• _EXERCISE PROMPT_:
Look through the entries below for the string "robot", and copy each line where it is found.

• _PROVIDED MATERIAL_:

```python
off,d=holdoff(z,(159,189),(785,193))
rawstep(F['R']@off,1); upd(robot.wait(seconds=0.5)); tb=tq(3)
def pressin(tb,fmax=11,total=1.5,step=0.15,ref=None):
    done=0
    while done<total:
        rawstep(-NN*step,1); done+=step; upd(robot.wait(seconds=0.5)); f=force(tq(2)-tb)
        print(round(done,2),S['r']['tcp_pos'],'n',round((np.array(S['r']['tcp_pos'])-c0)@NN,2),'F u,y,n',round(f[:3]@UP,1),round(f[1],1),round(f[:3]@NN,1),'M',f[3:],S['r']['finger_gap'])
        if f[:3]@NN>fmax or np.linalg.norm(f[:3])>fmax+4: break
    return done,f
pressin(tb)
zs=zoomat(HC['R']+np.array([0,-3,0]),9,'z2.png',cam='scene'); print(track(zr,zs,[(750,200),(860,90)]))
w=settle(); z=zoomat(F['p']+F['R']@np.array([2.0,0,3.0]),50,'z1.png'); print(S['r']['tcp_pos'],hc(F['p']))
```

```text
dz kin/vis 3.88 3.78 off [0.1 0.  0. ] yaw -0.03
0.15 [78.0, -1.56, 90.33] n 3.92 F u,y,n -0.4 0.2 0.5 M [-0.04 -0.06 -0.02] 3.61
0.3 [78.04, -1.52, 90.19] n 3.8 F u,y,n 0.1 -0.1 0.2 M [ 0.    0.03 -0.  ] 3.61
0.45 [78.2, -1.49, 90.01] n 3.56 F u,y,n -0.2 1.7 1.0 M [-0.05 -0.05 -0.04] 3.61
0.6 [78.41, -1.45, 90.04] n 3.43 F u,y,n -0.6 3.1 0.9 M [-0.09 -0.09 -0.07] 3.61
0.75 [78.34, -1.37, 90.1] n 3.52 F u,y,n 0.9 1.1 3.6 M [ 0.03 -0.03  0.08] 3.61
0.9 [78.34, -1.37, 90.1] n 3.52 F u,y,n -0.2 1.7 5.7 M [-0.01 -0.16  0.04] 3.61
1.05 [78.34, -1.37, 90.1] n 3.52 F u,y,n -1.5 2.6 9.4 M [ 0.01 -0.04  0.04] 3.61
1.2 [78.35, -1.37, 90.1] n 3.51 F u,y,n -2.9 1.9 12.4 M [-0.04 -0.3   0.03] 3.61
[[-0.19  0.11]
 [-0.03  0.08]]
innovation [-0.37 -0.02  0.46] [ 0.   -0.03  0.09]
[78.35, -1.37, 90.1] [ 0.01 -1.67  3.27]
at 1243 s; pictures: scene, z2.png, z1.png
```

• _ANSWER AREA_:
rawstep(F['R']@off,1); upd(robot.wait(seconds=0.5)); tb=tq(3)
        rawstep(-NN*step,1); done+=step; upd(robot.wait(seconds=0.5)); f=force(tq(2)-tb)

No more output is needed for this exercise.